Professor Zhang Feng’s team has developed a method to detect new coronavirus RNA using CRISPR-based technology, the McGovern Institute for Brain Sciences at the Massachusetts Institute of Technology (MIT) announced today. It requires only a purified sample of nucleic acid molecules, which can be tested in just three steps in an hour.
Because the technique is still relatively preliminary and has not been tested in real patient samples, scientists also stress that the method is not currently available for clinical diagnosis of neo-coronavirus infection.
Sherlock Holmes with the golden eye of fire
In the related paper, Professor Zhang Feng’s team pointed out that in the face of the outbreak of new coronavirus, the main detection method is qPCR. But we also need to be aware that the reagents and equipment required for qPCR are not always readily available. To some extent, this also affects the speed at which the disease is diagnosed. To advance the diagnosis of disease, researchers are also developing new diagnostic tools. The tools they describe in their papers were born on this premise.
THE TOOL USES THE SHERLOCK TECHNOLOGY PUBLISHED BY PROFESSOR ZHANG FENG’S TEAM IN THE 2017 ISSUE OF SCIENCE. This technique, which has the same name as Sherlock Holmes, is an acronym for “Specific High Sense Select Y Select Image Reporter UnLOCKing” technology. In terms of name, it has a unique high sensitivity.
The study is based on a study in the 2017 issue of the journal Science (Photo: Supplied)
And based on the birth of CRISPR technology, it does have a Sherlock Holmes-like “fire eye gold eye.” In a 2017 paper in Science, researchers point out that the system is sensitive to both RNA and DNA at the single-molecule level.
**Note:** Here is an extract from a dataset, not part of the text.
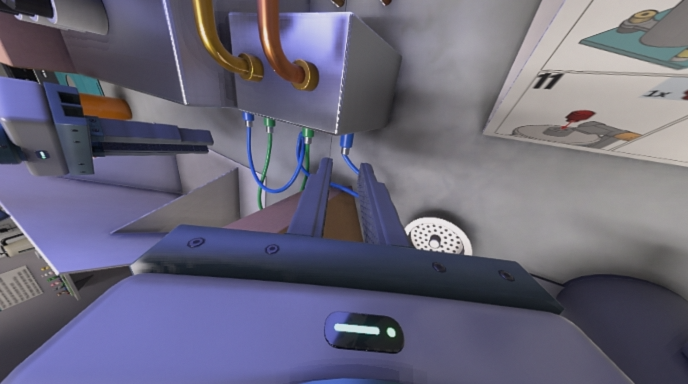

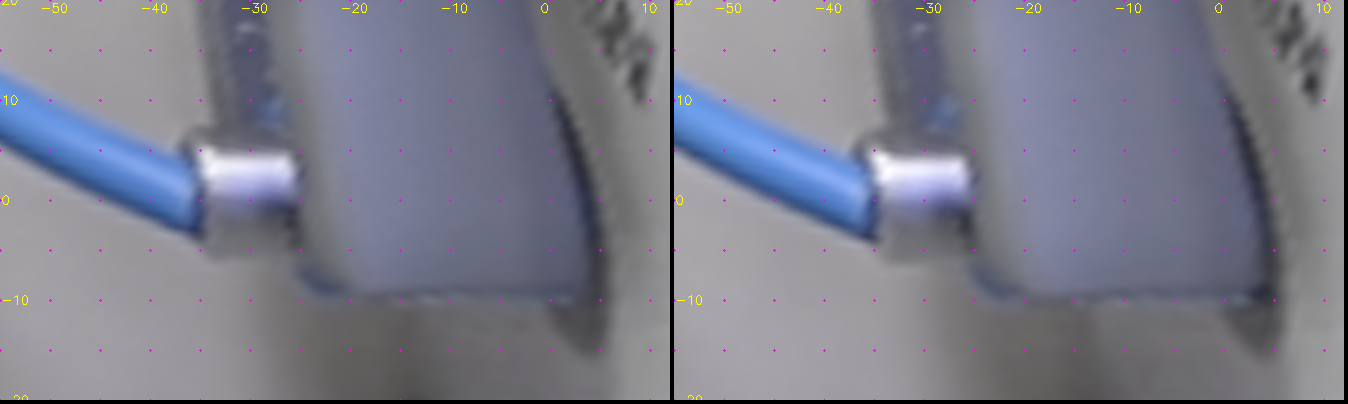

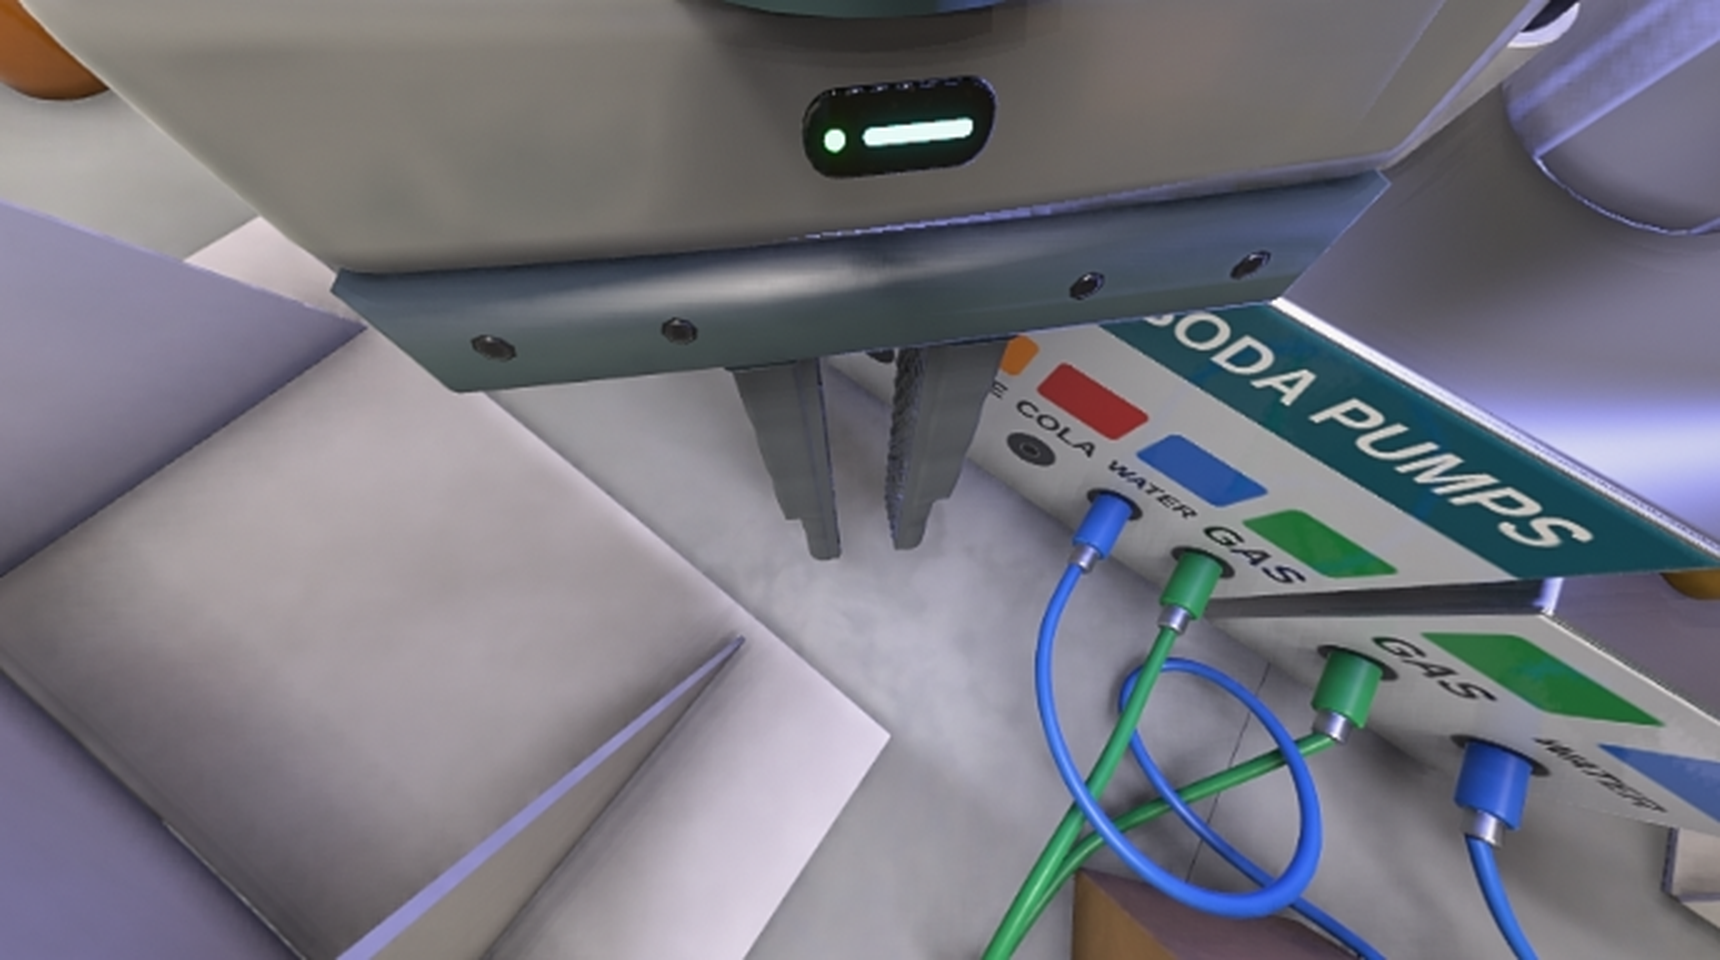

Technical principles for detecting new coronaviruses
In principle, this technique is not difficult to understand. AT THE HEART OF SHERLOCK IS AN ENZYME CALLED CAS13A AND A GUIDE RNA THAT BINDS TO IT. Based on the RNA sequence of the new coronavirus, the researchers designed two wizard RNAs, one to identify the S gene for the new coronavirus and the other to identify the Orf1ab gene. To maximize the accuracy of detection, scientists selected the most new coronavirus-specific sequences. In this way, interference from other respiratory virus genomes can be minimized.
Based on this design, the wizard RNA could, theoretically, accurately identify the RNA corresponding to the new coronavirus, and activate the Cas13a protein that binds to it. Cas13a is an interesting enzyme that, once activated, frantically cuts open any other RNA molecule it encounters. It is also with this characteristic that the researchers added a special molecule to the sample that is connected by RNA. Once Cas13a is activated, rna on this particular molecule is cut off. In this way, by confirming that these molecules have not been cut off, we can know if there is a new coronavirus in the initial sample.
By confirming that these molecules have not been cut off, we can know if there is a new coronavirus in the initial sample (Photo: Resources 3)
In general, subsequent testing does not require too many tedious steps, and all that is needed is a test paper that specifically identifies “complete molecules” and “cut-off molecules”. If there is no new coronavirus in the sample, then a band appears at the lower position of the test paper labeling the “complete molecule”, and if there is indeed RNA corresponding to the new coronavirus in the sample, another band appears at the higher position representing the “cut-off molecule”. With different stripe locations, it’s easy to confirm the presence or absence of a new coronavirus.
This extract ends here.